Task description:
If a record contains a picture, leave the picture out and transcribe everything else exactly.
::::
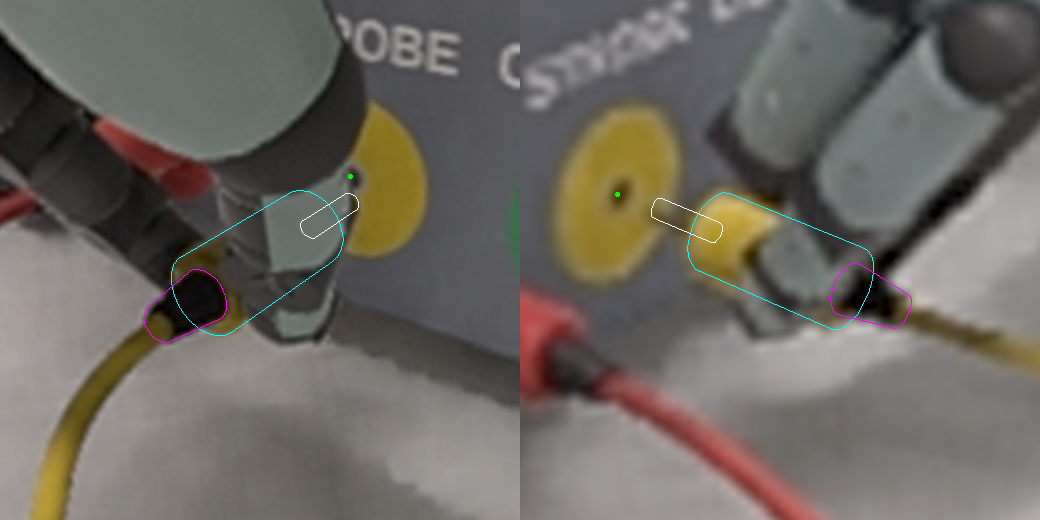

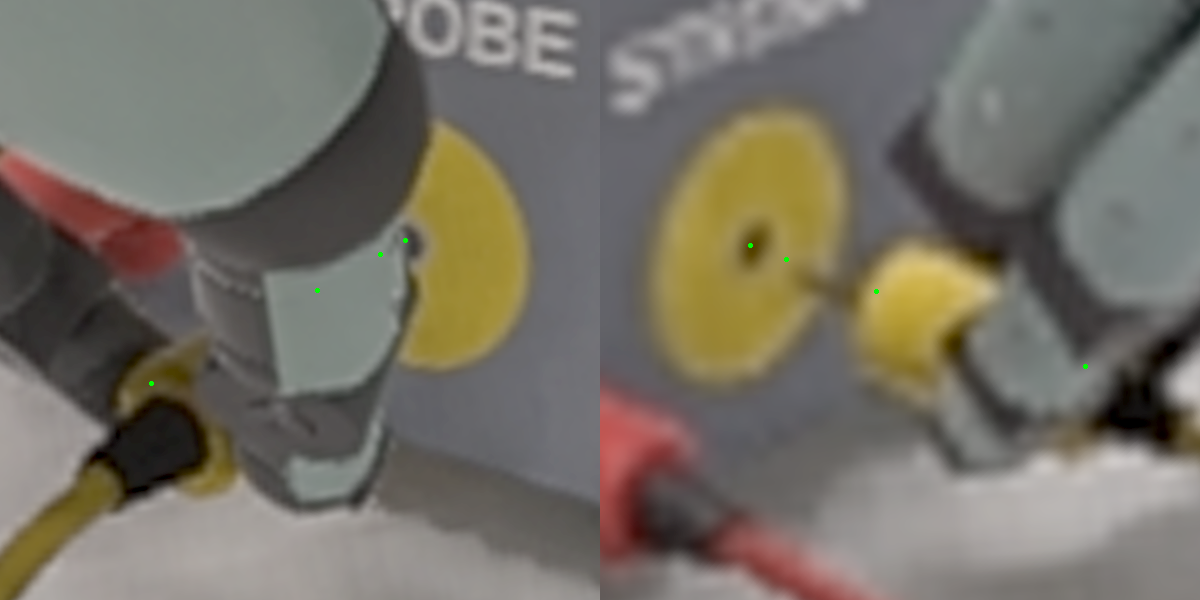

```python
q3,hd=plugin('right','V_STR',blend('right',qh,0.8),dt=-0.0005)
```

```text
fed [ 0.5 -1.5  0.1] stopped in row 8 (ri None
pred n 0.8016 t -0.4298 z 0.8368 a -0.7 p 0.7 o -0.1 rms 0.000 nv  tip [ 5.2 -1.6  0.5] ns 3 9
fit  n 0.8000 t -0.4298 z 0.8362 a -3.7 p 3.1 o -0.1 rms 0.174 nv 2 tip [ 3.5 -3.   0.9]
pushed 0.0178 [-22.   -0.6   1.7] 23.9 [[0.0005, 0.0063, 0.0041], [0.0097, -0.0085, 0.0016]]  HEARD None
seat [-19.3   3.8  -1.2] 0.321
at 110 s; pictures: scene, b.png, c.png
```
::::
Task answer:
```python
q3,hd=plugin('right','V_STR',blend('right',qh,0.8),dt=-0.0005)
```

```text
fed [ 0.5 -1.5  0.1] stopped in row 8 (ri None
pred n 0.8016 t -0.4298 z 0.8368 a -0.7 p 0.7 o -0.1 rms 0.000 nv  tip [ 5.2 -1.6  0.5] ns 3 9
fit  n 0.8000 t -0.4298 z 0.8362 a -3.7 p 3.1 o -0.1 rms 0.174 nv 2 tip [ 3.5 -3.   0.9]
pushed 0.0178 [-22.   -0.6   1.7] 23.9 [[0.0005, 0.0063, 0.0041], [0.0097, -0.0085, 0.0016]]  HEARD None
seat [-19.3   3.8  -1.2] 0.321
at 110 s; pictures: scene, b.png, c.png
```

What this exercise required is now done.